Aide: Ranchers’ wolf woes concern Inslee
Published 9:05 pm Wednesday, January 8, 2020

- J.T. Austin, adviser to Gov. Jay Inslee, speaks to Washington Fish and Wildlife’s Wolf Advisory Group on Jan. 8 in Tumwater. Austin says Inslee supports cattle ranching and wants to help producers cope with wolves.
TUMWATER, Wash. — Gov. Jay Inslee supports cattle ranching and wants to help ranchers cope with wolves, a top aide said Wednesday.
Labeling the Democratic governor as a “liberal, progressive” who’s “anti-agriculture and anti-cattle” would be wrong, the governor’s natural resources policy adviser, J.T. Austin, said at a meeting of Fish and Wildlife’s Wolf Advisory Group.
“It’s an oversimplified default position to take,” she said. “This is not about politics. It’s not a Republicans and Democrats issue. It’s an issue where we need an all-hands-on-deck response.”
Austin’s remarks came as the advisory group began discussing Fish and Wildlife’s policy on when to kill wolves to stop attacks on livestock.
Inslee said in a letter to the department last fall that repeatedly killing many wolves in the Kettle River Range in northern Ferry County was “unacceptable.”
Fish and Wildlife Director Kelly Susewind answered in a letter that the department was looking for new non-lethal tactics to prevent wolves from attacking livestock. The department has not offered any specifics.
Environmental groups hailed Inslee’s letter, which echoed their complaints that Fish and Wildlife has too often resorted to killing wolves, particularly in response to cattle lost by the Diamond M ranch on federal grazing land.
Washington Farm Bureau government relations director Tom Davis, a member of the Wolf Advisory Group, told Austin that Inslee’s letter implied the governor didn’t approve of the department using its lethal-control policy.
“The governor’s letter was offensive to us,” Davis said. “It wasn’t well received by some folks in rural Washington.”
Austin said the letter wasn’t meant to take sides, but rather urge collaboration to prevent annual losses of cattle and wolves.
She said she met recently in northeast Washington with ranchers and others close to managing wolves. She said that she hoped Inslee can visit the region after the legislative session ends in March.
“He’d love to go out and have coffee with ranchers having these experiences,” Austin said.
Bill McIrvin, a partner in the family owned Diamond M Ranch, was one of the cattlemen who met with Austin.
“I hope (Inslee) would be interested, and I hope he would have an interest in de-escalating emotions about this issue,” McIrvin said. “If he could do something to ease tensions around these wolves, it would be a win for everyone.”
Fish and Wildlife’s lethal-control policy calls for considering removing wolves after a pack attacks three livestock in 30 days or four in 10 months. The department sometimes waits longer to see whether more non-lethal measures will stop the attacks.

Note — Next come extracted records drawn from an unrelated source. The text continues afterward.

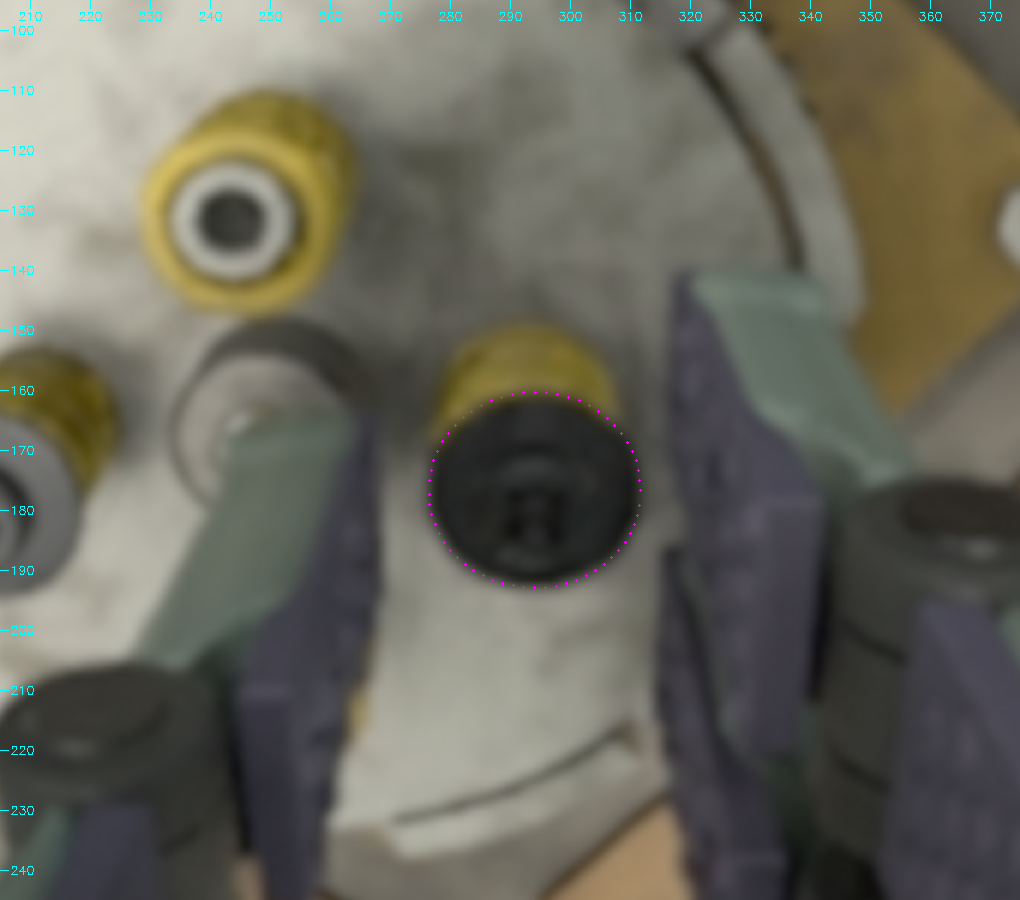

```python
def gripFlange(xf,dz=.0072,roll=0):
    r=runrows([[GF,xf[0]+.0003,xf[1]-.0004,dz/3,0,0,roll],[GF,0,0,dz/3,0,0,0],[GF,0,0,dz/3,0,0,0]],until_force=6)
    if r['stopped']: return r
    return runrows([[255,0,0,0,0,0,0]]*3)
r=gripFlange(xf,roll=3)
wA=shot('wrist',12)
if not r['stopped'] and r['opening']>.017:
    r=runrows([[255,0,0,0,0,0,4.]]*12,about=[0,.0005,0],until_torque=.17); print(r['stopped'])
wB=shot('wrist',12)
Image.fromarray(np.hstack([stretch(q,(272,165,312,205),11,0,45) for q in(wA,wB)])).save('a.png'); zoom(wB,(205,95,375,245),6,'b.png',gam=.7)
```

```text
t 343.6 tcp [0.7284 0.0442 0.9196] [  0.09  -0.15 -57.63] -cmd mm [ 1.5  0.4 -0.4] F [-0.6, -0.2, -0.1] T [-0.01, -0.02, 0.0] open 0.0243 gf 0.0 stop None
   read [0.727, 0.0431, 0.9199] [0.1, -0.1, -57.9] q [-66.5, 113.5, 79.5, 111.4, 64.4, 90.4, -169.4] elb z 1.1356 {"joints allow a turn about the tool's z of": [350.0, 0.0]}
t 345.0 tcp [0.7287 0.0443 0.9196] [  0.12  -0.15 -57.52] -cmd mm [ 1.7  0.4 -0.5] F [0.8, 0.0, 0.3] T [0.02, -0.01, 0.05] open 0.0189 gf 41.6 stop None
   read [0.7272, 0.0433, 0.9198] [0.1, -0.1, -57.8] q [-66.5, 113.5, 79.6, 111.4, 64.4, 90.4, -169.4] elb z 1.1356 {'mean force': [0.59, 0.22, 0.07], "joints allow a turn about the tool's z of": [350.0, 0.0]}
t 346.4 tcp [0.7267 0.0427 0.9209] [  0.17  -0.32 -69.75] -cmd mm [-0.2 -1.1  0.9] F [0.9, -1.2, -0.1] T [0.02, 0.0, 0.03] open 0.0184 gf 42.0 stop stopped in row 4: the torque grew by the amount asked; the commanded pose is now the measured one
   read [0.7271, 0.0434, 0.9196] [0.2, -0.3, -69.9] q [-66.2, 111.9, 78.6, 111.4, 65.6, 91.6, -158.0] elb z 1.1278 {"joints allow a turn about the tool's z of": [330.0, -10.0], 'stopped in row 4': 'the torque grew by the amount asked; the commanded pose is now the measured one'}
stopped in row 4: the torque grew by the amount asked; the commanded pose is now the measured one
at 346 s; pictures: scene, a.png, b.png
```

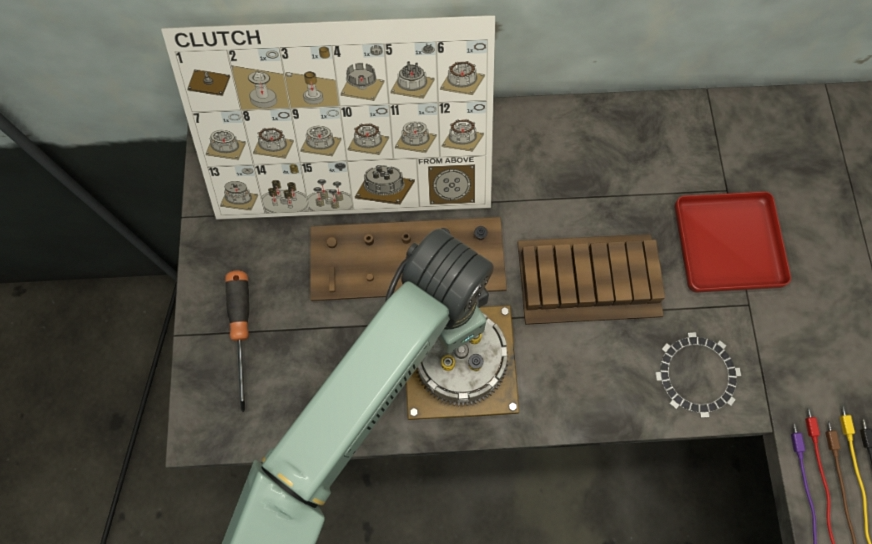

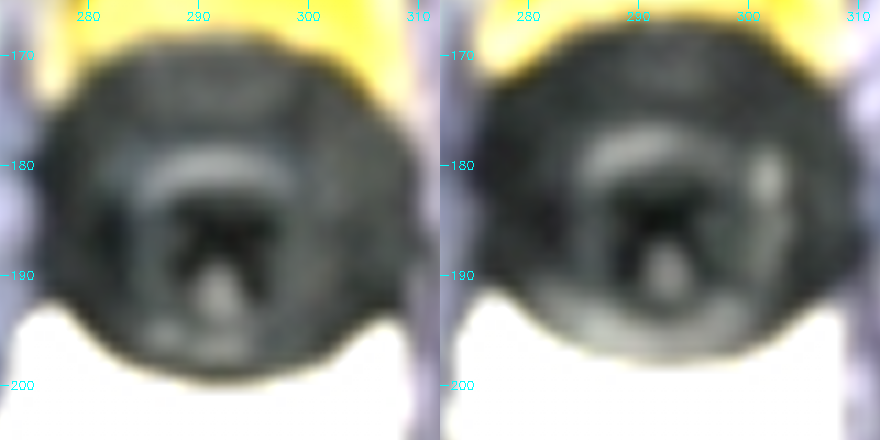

Quicker action would reduce the number of cattle and wolves killed, McIrvin said. Fish and Wildlife should turn over lethal control of wolves to county sheriff’s offices, rather than having the removal of wolves get “blown up in front of the media in Pierce and King counties,” he said.
”It could be addressed to take care of our problem and still have lots of wolves for people who like wolves,” McIrvin said.
McIrvin said he doesn’t know of any deterrence measure that hasn’t been tried, or any that is effective in stopping chronic depredations. “Once wolves start killing livestock, none of the non-lethals have merit,” he said.